Becky paused like some starstruck twelve-year-old. She exhaled a cloud of smoke into the crisp fall air and laughed shyly.
“Why do you want to film her?” I asked.
“I’m making this movie. It’s not a documentary or anything. It’s an art film, but it’s got real people talking about themselves in it.”
“Yeah, sure,” Becky said.
And then he took out the tiniest camera I’ve ever seen and filmed her face really close up, then asked her to say her name and exhale the smoke. He didn’t even get out of his car.
“Beautiful,” he said. “Perfect.” He was completely relaxed and confident in a way I’d never seen him. And Declan was right—his eyes were messed up—not like ours got, bloodshot, but weirder. The pupils were hugely dilated. Sometimes when I saw him they were constricted like little pinpoints but now they were wide, a black void surrounded by a pretty pale-blue ring of iris. But there was no denying he was handsome.
He filmed her for a few more moments. “What’s your address?” he asked, and she replied, smiling at him, pushing her hair behind her ears. “Where do you go to school? Do you like it here?” She answered all his questions and then he took a little notebook from the glove compartment and wrote something down.
“So what are you going to do with all this?” Becky asked when he was done.
“I’m going to use it as part of a feature-length movie,” he said. “An experimental movie. And hopefully bring it to London with me when I go again with my stepmom. She has some artwork at an auction house there and there’s a film festival I want to enter some of my stuff in.”
It was interesting, but I don’t know if I believed him entirely. I thought he might be lying to impress us, or to get Becky to go out with him.
“Well, thanks, ladies,” he said, then put his car in gear. “Bye, Becky.” He waved. “See you at home, Tate.” Then he drove away. He clearly wasn’t planning on going to school that day.
“Uh . . . don’t you think that was a little weird?” I asked Becky.
“No, I think it’s freaking awesome! He seems like a real artist. Oh, and I found out he’s taking studio art, so I’ll see him in there while the rest of you brainiacs are sitting stoned off your ass in Beecher’s bullshit chemistry lab. Ha!”
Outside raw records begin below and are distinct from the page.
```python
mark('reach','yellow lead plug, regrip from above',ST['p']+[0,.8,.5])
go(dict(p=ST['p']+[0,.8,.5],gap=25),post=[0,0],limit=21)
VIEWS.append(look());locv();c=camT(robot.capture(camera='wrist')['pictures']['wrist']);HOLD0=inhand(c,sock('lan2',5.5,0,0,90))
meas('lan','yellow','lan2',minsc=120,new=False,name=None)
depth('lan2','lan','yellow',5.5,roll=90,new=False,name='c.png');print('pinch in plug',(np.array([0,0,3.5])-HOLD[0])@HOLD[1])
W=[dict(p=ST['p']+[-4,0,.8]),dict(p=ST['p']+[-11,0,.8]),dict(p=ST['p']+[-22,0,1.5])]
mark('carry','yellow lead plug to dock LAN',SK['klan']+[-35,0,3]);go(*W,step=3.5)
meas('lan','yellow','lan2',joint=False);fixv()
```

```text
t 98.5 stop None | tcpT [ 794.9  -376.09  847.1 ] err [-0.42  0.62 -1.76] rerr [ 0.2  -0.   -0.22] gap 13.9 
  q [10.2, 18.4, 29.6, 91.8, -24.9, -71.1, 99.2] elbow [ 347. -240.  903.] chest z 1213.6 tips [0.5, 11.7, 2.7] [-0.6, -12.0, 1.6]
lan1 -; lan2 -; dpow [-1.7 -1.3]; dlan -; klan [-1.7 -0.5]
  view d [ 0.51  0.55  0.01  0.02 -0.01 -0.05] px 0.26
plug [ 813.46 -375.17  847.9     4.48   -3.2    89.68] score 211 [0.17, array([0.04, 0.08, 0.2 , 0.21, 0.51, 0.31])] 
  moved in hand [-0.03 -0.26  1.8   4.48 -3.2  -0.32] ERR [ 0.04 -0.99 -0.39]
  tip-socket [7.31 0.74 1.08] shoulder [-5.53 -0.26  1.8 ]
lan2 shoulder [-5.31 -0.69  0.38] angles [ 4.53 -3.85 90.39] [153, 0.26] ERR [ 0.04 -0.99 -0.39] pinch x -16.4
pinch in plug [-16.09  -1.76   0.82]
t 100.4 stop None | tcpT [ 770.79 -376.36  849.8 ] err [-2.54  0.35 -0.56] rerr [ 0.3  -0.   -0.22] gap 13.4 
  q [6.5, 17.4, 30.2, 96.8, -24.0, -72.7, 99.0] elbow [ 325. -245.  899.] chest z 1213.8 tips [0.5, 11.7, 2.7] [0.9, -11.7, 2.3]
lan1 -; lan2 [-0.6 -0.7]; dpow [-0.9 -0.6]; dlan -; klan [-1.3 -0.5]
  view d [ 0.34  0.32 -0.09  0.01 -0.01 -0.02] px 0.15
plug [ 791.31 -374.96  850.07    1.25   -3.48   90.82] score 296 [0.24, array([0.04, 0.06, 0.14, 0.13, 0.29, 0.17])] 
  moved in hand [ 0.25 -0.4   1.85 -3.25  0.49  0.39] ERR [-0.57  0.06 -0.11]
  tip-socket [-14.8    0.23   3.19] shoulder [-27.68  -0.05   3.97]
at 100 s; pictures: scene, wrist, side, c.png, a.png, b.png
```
“If he ever shows up,” I said.
“Oh, he’ll show up, he’s FINE. What the hell is it with you? He does all the things you normally like. If I didn’t know better I’d say you had a crush on him and you just don’t know how to deal. You’re acting like a third-grade boy. C’mon, Tate! This is the coolest kid who’s moved to town in the history of Rockland and he lives right next DOOR to you. You should be psyched!”
“Maybe,” I said. “There’s more to people than their cool cars and their pretty clothes.”
“Right,” said Becky. “There’s their cool artwork and cool ideas and awesome bodies. And if he’s on drugs, he’s on something better than what we’ve got. We should check that out, no?”
I sighed and shrugged. Maybe I was overreacting. Maybe I did have a crush on him. So little went on in Rockland it was easy to fixate on anything new that came along. And she was right in a way, Graham was cool. It would be something to know how to build a car or make movies. The things we did most were skateboard, talk about how we hated school while actually taking all the best classes and competing for class rank, listening to music and getting high, and wandering around the sleepy harbor town at night.
Graham had had some other, deeper life. It showed on his skin. I didn’t know what it was that drew me to him and made me resist the very idea of hanging out with him at the same time.
Becky tossed her cigarette on the ground and stubbed it out with her toe and then she put her arm around me and we started walking back in to our next classes.
She said, “C’mon, lovebug. I think things are really looking up!”